Sounds like a barbershop quartet and a fad from the 1950’s, doesn’t it? As I promised on Tuesday and finally got around to today, here’s the concept of using a whiffletree to manage your multichannel marketing.
You might think that with more marketing investment moving to digital, with an attendant increase in our ability to read results in real time, that we could automate the allocation of marketing spend across channels. In other words, have machines do digitally much faster what we humans can’t do.
I disagree. We must instead use the technology, but operate in an analog fashion.
Building Antifragility Into Marketing Systems
Systems that seek to avoid all mistakes and always get the marketing investment correct will be brittle. It might work for a while, but the constant measuring lowers the signal/noise ratio to the point where the system isn’t reacting to performance, but to variation instead. How would you like a flash crash to bring your marketing campaign down and keep it down? That idea doesn’t appeal to me, nor to any client I can think of.
Anti-fragile (thank you Nassim Taleb for the term) systems respond positively to stressors, embrace uncertainly and have limited downside. They also have potential for huge upside. They are generally analog in nature, not (as) complex and are operated at the local level by people with “skin in the game.” Much like our whiffletree.
Pulling The Stagecoach
Imagine a team of horses pulling a stagecoach.

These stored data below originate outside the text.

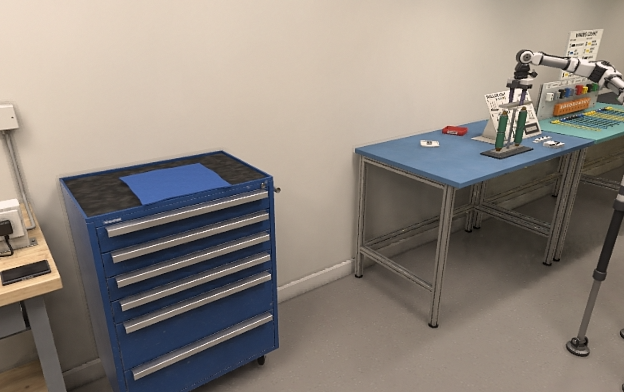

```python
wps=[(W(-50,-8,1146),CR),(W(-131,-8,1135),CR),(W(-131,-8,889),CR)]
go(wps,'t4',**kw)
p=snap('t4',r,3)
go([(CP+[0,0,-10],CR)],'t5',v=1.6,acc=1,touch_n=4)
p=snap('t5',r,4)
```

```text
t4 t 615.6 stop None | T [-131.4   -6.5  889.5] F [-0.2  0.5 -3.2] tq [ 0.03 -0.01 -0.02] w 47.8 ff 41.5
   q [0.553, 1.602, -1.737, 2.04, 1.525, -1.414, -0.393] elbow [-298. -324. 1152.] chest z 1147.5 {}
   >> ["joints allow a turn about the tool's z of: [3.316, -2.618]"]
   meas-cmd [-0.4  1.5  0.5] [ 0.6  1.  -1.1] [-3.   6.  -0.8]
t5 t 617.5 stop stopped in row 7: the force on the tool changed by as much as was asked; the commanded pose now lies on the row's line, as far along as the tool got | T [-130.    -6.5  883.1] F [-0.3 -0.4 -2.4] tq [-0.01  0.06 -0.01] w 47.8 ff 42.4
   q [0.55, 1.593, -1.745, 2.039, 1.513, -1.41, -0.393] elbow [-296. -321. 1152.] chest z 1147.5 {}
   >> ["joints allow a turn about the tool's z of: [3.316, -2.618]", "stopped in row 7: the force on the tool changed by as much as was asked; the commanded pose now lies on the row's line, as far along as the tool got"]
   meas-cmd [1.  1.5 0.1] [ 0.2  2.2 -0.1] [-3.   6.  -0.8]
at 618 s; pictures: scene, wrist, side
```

The stagecoach is your marketing message or your products that you want to sell to your customers. The destination is your corporate vision. Think of the trail as your marketing strategy. There are many ways you can arrive at your destination, but you’ve chosen this particular path. Your team of horses is your marketing team, made up of your channel managers.
Each marketing manager has his or her own style, expertise, personality, and own set of experiences. All good marketing managers share one attribute–they believe all the corporate resources should go to their channel and will do anything to generate the best results to justify that belief. And get all the money allocated to their channel.
I love that attitude! I also know that I can’t pull a full stagecoach to Carson City with just one horse. That’s where the analog whiffletree comes in.
That whiffletree allows each of those horses to run forward to the best of their ability, pulling in the same direction, while allowing the stage driver to balance their different sizes, speeds and temperaments. Every horse does their part and the whiffletree allows constantly variable–analog–input and adjustment. Nothing gets out of hand and you get to Carson City without veering off the trail.
The Need For Speed
Let’s jump ahead to the jet age, because the whiffletree needed for the modern multichannel campaign is a little more complicated than that of the stagecoach.
Back to our OODA loop.
OODA stands for Observe, Orient, Decide, Act. The OODA concept was invented by USAF Colonel John Boyd, who originally invented this to describe a way of thinking about aerial dogfighting. The concept has since been applied frequently in business settings, such as strategy and operations. I like it for marketing purposes because it was developed for fast-moving tactical decisions, without rear echelon interference. Further, the basic premise is that agility and speed will override power.
Your marketing whiffletree must serve the OODA loop:
Observe—Collect data about the situation. What did we input in terms of marketing investment and channels? What were our expectations of performance? What does the competitive landscape look like? What are current media prices? What numbers do we see? A combat pilot takes an assessment of what the instruments say and what visual observation and instincts tell him or her.
Orient—Analysis and synthesis. Are we going in the right direction? What is blocking our path to success? How has this observed performance differed from our past performance or what competitors are seeing? Much like a fighter pilot in aerial combat after a series of complex maneuvers, we need to make sure that we’re headed in the right direction. To a fighter pilot, being disoriented can have tragic results. Ditto the marketer.
Decision—Determine the course of action. In this phase, we have to take all the information that we’ve observed, combine it with our orientation and develop some hypotheses that explain why we are where we are. In a marketing example, we may have hypotheses that the channel mix is wrong. Or we may believe our price is too high relative to our competition. The most important thing about this phase is that we feed actions forward. Those actions might be new tests, adjusting marketing investment, or adding a marketing channel.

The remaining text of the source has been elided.